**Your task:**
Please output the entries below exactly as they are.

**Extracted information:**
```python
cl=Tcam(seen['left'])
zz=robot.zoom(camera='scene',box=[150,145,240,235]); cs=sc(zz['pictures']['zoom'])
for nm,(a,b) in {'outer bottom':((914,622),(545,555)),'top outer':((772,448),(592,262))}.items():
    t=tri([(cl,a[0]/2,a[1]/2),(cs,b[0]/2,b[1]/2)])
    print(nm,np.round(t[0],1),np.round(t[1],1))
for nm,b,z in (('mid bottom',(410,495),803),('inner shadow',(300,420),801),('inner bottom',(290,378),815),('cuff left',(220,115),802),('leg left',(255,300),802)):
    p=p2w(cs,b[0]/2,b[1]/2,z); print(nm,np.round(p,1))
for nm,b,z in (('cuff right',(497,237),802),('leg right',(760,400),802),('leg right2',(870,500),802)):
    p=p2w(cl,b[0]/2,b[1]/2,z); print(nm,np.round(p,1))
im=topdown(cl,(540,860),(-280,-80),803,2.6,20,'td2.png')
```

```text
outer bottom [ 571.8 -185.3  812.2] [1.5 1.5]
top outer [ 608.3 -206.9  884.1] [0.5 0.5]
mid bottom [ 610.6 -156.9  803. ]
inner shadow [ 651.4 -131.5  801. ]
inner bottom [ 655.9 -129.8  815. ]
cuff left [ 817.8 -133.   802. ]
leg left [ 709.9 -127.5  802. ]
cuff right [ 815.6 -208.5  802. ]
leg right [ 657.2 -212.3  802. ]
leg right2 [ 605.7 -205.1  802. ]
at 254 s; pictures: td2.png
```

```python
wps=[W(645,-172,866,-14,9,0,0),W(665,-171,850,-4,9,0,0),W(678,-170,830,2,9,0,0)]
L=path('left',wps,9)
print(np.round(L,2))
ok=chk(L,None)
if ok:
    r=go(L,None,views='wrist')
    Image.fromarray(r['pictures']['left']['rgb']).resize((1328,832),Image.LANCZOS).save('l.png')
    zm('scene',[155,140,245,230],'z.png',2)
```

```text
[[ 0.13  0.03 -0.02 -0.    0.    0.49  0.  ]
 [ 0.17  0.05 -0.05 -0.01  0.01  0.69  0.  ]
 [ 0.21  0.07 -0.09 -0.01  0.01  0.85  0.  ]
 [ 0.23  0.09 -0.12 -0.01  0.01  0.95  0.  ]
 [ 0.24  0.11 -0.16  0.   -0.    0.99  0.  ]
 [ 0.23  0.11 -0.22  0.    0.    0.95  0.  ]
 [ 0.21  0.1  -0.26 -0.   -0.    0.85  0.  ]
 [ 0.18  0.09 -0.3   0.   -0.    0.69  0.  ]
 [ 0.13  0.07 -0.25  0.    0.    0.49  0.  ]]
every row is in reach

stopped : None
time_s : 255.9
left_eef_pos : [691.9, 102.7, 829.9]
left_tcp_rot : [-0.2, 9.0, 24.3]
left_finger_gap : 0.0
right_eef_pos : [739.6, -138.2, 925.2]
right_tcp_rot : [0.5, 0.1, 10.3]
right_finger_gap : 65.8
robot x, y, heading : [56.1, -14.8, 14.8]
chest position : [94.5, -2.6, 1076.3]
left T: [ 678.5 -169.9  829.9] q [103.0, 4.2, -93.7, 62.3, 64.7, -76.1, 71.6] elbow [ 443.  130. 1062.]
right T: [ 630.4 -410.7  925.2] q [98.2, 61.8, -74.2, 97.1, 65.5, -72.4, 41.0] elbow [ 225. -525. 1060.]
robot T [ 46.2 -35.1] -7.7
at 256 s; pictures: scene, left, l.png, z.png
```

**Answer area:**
```python
cl=Tcam(seen['left'])
zz=robot.zoom(camera='scene',box=[150,145,240,235]); cs=sc(zz['pictures']['zoom'])
for nm,(a,b) in {'outer bottom':((914,622),(545,555)),'top outer':((772,448),(592,262))}.items():
    t=tri([(cl,a[0]/2,a[1]/2),(cs,b[0]/2,b[1]/2)])
    print(nm,np.round(t[0],1),np.round(t[1],1))
for nm,b,z in (('mid bottom',(410,495),803),('inner shadow',(300,420),801),('inner bottom',(290,378),815),('cuff left',(220,115),802),('leg left',(255,300),802)):
    p=p2w(cs,b[0]/2,b[1]/2,z); print(nm,np.round(p,1))
for nm,b,z in (('cuff right',(497,237),802),('leg right',(760,400),802),('leg right2',(870,500),802)):
    p=p2w(cl,b[0]/2,b[1]/2,z); print(nm,np.round(p,1))
im=topdown(cl,(540,860),(-280,-80),803,2.6,20,'td2.png')
```

```text
outer bottom [ 571.8 -185.3  812.2] [1.5 1.5]
top outer [ 608.3 -206.9  884.1] [0.5 0.5]
mid bottom [ 610.6 -156.9  803. ]
inner shadow [ 651.4 -131.5  801. ]
inner bottom [ 655.9 -129.8  815. ]
cuff left [ 817.8 -133.   802. ]
leg left [ 709.9 -127.5  802. ]
cuff right [ 815.6 -208.5  802. ]
leg right [ 657.2 -212.3  802. ]
leg right2 [ 605.7 -205.1  802. ]
at 254 s; pictures: td2.png
```

```python
wps=[W(645,-172,866,-14,9,0,0),W(665,-171,850,-4,9,0,0),W(678,-170,830,2,9,0,0)]
L=path('left',wps,9)
print(np.round(L,2))
ok=chk(L,None)
if ok:
    r=go(L,None,views='wrist')
    Image.fromarray(r['pictures']['left']['rgb']).resize((1328,832),Image.LANCZOS).save('l.png')
    zm('scene',[155,140,245,230],'z.png',2)
```

```text
[[ 0.13  0.03 -0.02 -0.    0.    0.49  0.  ]
 [ 0.17  0.05 -0.05 -0.01  0.01  0.69  0.  ]
 [ 0.21  0.07 -0.09 -0.01  0.01  0.85  0.  ]
 [ 0.23  0.09 -0.12 -0.01  0.01  0.95  0.  ]
 [ 0.24  0.11 -0.16  0.   -0.    0.99  0.  ]
 [ 0.23  0.11 -0.22  0.    0.    0.95  0.  ]
 [ 0.21  0.1  -0.26 -0.   -0.    0.85  0.  ]
 [ 0.18  0.09 -0.3   0.   -0.    0.69  0.  ]
 [ 0.13  0.07 -0.25  0.    0.    0.49  0.  ]]
every row is in reach

stopped : None
time_s : 255.9
left_eef_pos : [691.9, 102.7, 829.9]
left_tcp_rot : [-0.2, 9.0, 24.3]
left_finger_gap : 0.0
right_eef_pos : [739.6, -138.2, 925.2]
right_tcp_rot : [0.5, 0.1, 10.3]
right_finger_gap : 65.8
robot x, y, heading : [56.1, -14.8, 14.8]
chest position : [94.5, -2.6, 1076.3]
left T: [ 678.5 -169.9  829.9] q [103.0, 4.2, -93.7, 62.3, 64.7, -76.1, 71.6] elbow [ 443.  130. 1062.]
right T: [ 630.4 -410.7  925.2] q [98.2, 61.8, -74.2, 97.1, 65.5, -72.4, 41.0] elbow [ 225. -525. 1060.]
robot T [ 46.2 -35.1] -7.7
at 256 s; pictures: scene, left, l.png, z.png
```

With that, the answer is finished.